On the mainland, PetroChina Co. moved off highs but managed to end up 0.3% while China Petroleum & Chemical Corp. added 0.4%.
Banking stocks also posted solid gains earlier in the session, but moved off the peaks. ICBC, China Construction Bank, Agricultural Bank and Bank of Communications all finished around 0.5% to 1% higher.
Metal players in Hong Kong were also higher -- Angang Steel tacked on a 1.2% while gold miner Zijin Mining rose 2.2%.
But property developers could not retain gains and slipped into the negative zone. Gemdale Corp. erased 0.4% and Poly Real Estate Group lost 0.7%.

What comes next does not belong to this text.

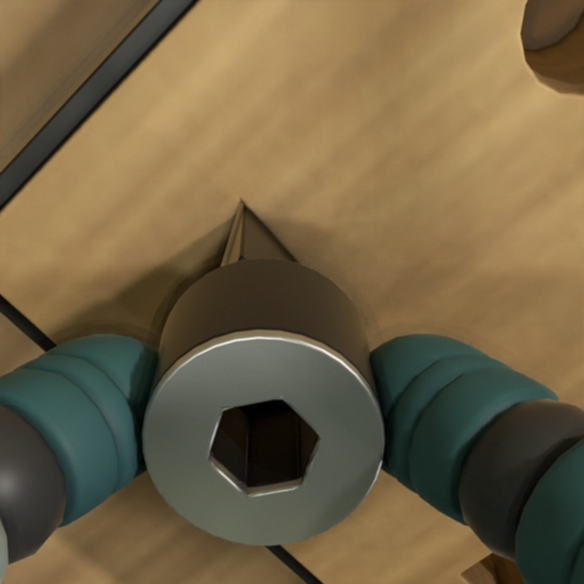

Meanwhile, shares in Mumbai slipped even as the rupee hit its record low against the dollar, and as market watchers feared foreign investors would pull money out of the Indian markets to move into developed economies amid growing signs of recovery in the U.S. and Europe.
Capital goods stocks were among the worst performers. BHEL tumbled nearly 11%, Sterlite Industries and Jindal Steel slumped over 6% while Gail India dropped 6.5%.
In Sydney, ANZ said its net profit for the nine months through June rose 7% and offered a better outlook. Shares of the bank fell 2.4%, however.
Among others, Westpac Banking slipped 1.1% and NAB erased 0.7%.
In the mining segment, Fortescue Metals Group lost 4.1% amid news that a Taiwanese investing company has agreed to invest $1.15 billion in the miner's new iron-ore project.
Other miners were traded lower -- BHP Billiton lost 1.3% after U.S. authorities have stepped up an investigation into potential breaches of anticorruption laws by the mining giant. Rio Tinto finished down 2.2%.